Far-right Argentine political party

Patriot Front (Spanish: Frente Patriota) is a far-right, neofascist, Argentine nationalist political party formed by the fusion of Bandera Vecinal and Gente en Acción parties in 2017, originally starting as a political alliance. It has been described as a ultranationalist, antisemitic, and militarist political party. Its leader is Alejandro Biondini, a far-right perennial candidate politician.

==History==
It was officialized by the Court Supreme as a political alliance in 2017, after the union of Bandera Vecinal and Gente en Acción. It had a heavy controversy during 2017 Argentine legislative election in which the party was criticized because of receiving 20 million pesos for ballot print, but the National Electoral Council decided to decrease his funds, however the party printed all their ballots and presented their candidates nevertheless. Patriot Front took the case to the Jury and finally, the Court revoked the council's decision in favor of the party. In those elections, they gained 4,100 votes in Buenos Aires, and 28,500 votes in the province of Buenos Aires for national deputies and 31,500 for national senators.

== Ideology ==
The party describes itself as "a party of nationalist men and women united by the same thought and scale of values: the deep love for our Argentina and the firm determination to fight against its internal and external enemies". The party has been described as far-right, and that it embraces ultranationalist values. It is widely unpopular among the population, mainly because of its antisemitic and ultranationalist positions, its apologist position towards the military dictatorships of the country, and its support for a patriarchal society.
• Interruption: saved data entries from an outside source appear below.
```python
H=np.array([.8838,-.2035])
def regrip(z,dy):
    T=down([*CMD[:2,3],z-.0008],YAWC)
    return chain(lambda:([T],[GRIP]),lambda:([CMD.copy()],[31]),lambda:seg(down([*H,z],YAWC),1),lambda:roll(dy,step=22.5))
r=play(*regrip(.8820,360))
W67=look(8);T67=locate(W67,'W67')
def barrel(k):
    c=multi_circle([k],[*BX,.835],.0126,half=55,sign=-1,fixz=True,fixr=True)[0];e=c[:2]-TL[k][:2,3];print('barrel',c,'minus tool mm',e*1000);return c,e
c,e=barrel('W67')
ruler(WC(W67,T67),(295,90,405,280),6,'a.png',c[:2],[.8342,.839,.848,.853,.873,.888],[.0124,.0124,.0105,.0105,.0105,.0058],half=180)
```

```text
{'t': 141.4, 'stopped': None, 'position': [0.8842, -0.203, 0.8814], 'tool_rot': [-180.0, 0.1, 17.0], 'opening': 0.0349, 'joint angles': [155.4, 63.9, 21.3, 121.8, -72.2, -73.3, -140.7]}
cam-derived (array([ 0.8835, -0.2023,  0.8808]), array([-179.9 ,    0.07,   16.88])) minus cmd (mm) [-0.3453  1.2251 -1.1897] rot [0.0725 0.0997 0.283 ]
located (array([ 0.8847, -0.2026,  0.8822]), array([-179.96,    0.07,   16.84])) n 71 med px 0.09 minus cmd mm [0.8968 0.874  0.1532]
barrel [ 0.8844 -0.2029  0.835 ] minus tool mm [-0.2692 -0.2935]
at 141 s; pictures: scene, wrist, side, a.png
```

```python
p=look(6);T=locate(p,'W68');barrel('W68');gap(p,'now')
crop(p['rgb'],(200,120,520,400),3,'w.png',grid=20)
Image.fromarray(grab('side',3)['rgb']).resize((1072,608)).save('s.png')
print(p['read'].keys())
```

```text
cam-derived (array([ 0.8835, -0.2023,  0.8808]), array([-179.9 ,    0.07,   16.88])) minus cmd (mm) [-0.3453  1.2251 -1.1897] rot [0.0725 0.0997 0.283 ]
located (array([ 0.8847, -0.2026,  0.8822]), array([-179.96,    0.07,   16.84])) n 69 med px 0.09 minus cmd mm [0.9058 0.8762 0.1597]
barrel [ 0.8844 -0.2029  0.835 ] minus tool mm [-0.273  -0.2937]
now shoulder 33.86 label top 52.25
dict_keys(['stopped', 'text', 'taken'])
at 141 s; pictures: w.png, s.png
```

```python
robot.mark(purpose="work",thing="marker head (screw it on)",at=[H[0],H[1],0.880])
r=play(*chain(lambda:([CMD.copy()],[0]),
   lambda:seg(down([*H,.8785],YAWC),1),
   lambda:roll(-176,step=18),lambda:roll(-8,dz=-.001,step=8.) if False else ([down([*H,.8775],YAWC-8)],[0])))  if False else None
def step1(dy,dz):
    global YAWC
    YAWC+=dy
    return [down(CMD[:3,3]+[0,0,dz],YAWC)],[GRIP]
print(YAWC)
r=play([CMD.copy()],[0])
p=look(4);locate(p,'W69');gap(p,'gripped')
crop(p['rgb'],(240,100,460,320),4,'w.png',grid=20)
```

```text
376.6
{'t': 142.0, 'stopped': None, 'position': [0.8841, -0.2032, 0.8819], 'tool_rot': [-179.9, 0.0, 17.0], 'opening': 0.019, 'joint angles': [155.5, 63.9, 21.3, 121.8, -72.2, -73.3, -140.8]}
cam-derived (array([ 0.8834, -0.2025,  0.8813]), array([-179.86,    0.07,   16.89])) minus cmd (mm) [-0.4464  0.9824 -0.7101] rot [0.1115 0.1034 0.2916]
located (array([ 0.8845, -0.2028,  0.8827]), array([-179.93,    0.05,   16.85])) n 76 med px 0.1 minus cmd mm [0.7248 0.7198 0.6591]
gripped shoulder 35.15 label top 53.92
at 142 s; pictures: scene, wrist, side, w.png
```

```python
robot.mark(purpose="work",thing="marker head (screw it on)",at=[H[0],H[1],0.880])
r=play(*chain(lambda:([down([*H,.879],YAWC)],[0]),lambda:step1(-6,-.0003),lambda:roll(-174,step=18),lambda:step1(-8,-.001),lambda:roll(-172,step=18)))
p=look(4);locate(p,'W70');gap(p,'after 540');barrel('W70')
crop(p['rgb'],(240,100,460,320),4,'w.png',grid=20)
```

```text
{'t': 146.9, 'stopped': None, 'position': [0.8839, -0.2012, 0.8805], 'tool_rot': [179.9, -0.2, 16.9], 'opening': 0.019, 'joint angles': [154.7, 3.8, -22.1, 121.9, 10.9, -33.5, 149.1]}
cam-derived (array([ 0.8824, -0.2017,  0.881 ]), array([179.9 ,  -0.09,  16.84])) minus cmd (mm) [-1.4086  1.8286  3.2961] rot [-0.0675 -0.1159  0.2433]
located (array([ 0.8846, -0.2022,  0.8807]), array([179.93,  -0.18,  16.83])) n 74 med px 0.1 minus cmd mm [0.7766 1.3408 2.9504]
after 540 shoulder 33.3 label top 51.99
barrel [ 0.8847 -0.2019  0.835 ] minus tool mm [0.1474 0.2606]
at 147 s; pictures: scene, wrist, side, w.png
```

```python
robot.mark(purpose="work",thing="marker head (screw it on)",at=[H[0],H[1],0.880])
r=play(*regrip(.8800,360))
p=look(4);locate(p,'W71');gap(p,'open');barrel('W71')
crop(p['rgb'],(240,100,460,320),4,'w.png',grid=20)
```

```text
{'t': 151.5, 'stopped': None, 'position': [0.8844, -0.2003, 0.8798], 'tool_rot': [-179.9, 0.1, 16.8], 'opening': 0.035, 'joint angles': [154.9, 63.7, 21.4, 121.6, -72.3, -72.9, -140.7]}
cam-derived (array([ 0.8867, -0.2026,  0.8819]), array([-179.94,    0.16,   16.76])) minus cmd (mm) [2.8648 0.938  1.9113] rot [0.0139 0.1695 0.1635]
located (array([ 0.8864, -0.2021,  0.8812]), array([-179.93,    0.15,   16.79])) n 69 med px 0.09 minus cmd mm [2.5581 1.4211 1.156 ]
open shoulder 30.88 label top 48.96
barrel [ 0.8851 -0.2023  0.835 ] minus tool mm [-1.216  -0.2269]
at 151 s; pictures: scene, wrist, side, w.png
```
Patriot Front has an online manifesto. It follows an aggressive foreign policy, which includes good relations with neighbours, annexing the Falkland Islands, and severing diplomatic relations with the United Kingdom and Israel. It supports the Argentine Antarctica claim, and opposes colonialism. The Patriot Front supports restoring conscription.

== Presidential results ==
For the 2019 Argentine general election, Patriot Front presented Biondini as a candidate for president and Enrique Venturino as Biondini's running mate for vice president, but during primary vote, it obtained 0.24% and 58,944 of the total voters in the country. Having failed to have 1.5% of the required, it was disqualified from the elections.

In the 2023 Argentine general election, Biondini's son César Biondini ran for president under his father's coalition, alongside Mariel Avedaño as his running mate.